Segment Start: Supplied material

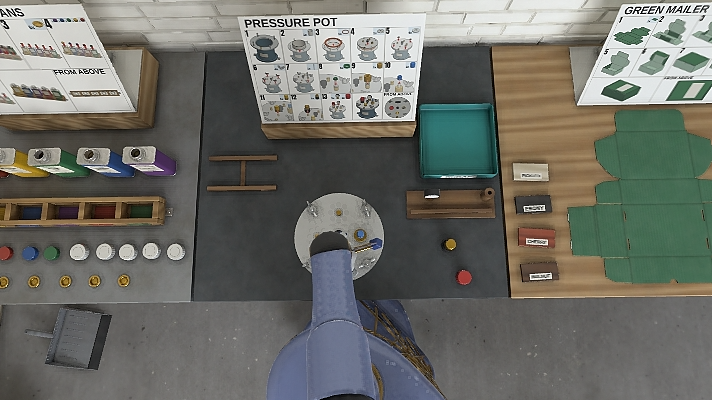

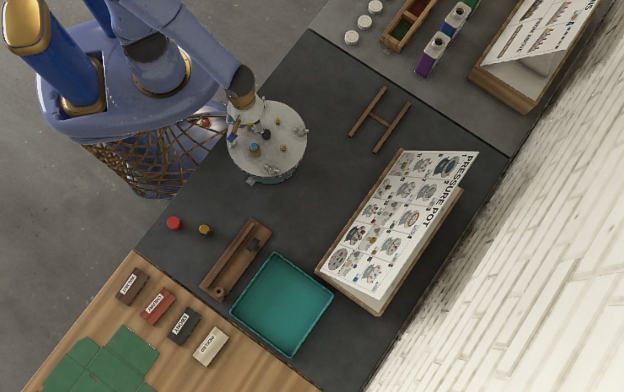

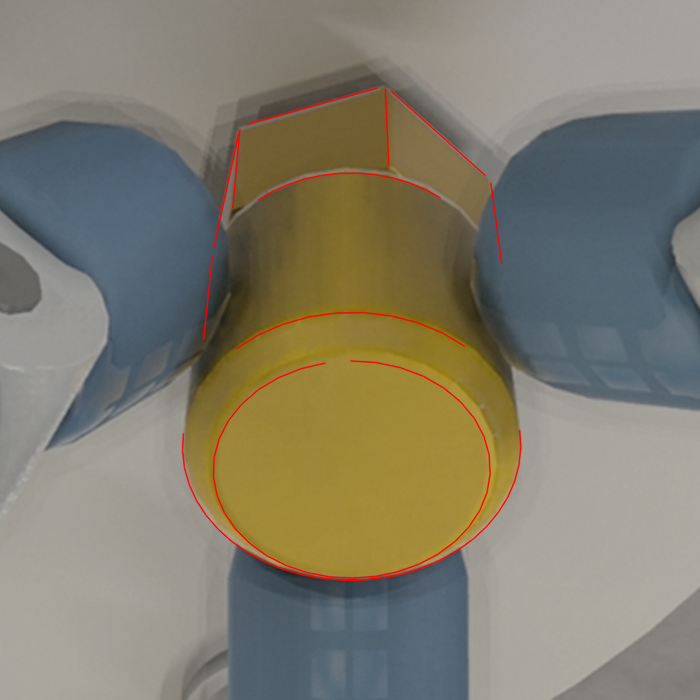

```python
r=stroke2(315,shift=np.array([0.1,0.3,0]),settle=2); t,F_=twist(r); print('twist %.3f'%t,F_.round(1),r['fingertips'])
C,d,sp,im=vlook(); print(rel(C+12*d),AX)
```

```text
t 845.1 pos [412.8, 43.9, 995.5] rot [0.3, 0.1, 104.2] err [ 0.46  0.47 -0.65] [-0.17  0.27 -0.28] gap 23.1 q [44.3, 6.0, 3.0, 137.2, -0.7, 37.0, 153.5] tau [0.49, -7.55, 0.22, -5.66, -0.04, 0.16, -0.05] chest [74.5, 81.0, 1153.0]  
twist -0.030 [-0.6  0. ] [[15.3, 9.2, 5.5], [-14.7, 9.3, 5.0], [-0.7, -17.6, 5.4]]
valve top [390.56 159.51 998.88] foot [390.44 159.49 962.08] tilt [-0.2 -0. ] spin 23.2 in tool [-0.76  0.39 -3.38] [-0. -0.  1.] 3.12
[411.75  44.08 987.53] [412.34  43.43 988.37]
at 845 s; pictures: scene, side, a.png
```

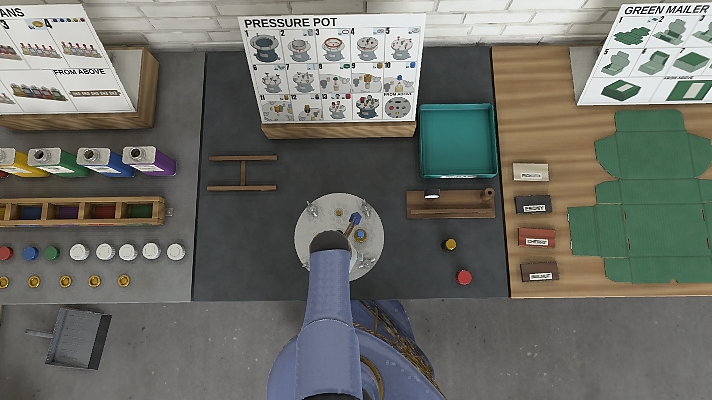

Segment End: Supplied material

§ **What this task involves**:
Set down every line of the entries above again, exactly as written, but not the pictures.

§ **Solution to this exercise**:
```python
r=stroke2(315,shift=np.array([0.1,0.3,0]),settle=2); t,F_=twist(r); print('twist %.3f'%t,F_.round(1),r['fingertips'])
C,d,sp,im=vlook(); print(rel(C+12*d),AX)
```

```text
t 845.1 pos [412.8, 43.9, 995.5] rot [0.3, 0.1, 104.2] err [ 0.46  0.47 -0.65] [-0.17  0.27 -0.28] gap 23.1 q [44.3, 6.0, 3.0, 137.2, -0.7, 37.0, 153.5] tau [0.49, -7.55, 0.22, -5.66, -0.04, 0.16, -0.05] chest [74.5, 81.0, 1153.0]  
twist -0.030 [-0.6  0. ] [[15.3, 9.2, 5.5], [-14.7, 9.3, 5.0], [-0.7, -17.6, 5.4]]
valve top [390.56 159.51 998.88] foot [390.44 159.49 962.08] tilt [-0.2 -0. ] spin 23.2 in tool [-0.76  0.39 -3.38] [-0. -0.  1.] 3.12
[411.75  44.08 987.53] [412.34  43.43 988.37]
at 845 s; pictures: scene, side, a.png
```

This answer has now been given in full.